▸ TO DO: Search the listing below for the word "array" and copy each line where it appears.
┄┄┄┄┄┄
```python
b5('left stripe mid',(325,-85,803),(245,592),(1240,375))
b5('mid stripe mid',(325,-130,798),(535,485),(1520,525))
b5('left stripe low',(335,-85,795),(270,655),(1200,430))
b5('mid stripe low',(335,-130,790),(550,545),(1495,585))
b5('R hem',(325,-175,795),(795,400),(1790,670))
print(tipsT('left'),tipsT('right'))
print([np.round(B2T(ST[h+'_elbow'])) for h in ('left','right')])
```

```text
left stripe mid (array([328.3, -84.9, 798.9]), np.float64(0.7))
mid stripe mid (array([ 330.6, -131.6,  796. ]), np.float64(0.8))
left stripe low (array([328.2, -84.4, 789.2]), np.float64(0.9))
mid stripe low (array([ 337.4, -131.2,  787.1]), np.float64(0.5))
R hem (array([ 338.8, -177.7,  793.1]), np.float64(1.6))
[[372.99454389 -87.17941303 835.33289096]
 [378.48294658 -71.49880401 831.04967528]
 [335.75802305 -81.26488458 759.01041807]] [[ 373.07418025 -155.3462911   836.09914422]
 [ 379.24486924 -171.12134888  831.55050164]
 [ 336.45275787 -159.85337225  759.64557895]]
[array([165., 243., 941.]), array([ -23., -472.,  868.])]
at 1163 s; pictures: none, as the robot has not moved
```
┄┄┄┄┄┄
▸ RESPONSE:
left stripe mid (array([328.3, -84.9, 798.9]), np.float64(0.7))
mid stripe mid (array([ 330.6, -131.6,  796. ]), np.float64(0.8))
left stripe low (array([328.2, -84.4, 789.2]), np.float64(0.9))
mid stripe low (array([ 337.4, -131.2,  787.1]), np.float64(0.5))
R hem (array([ 338.8, -177.7,  793.1]), np.float64(1.6))
[array([165., 243., 941.]), array([ -23., -472.,  868.])]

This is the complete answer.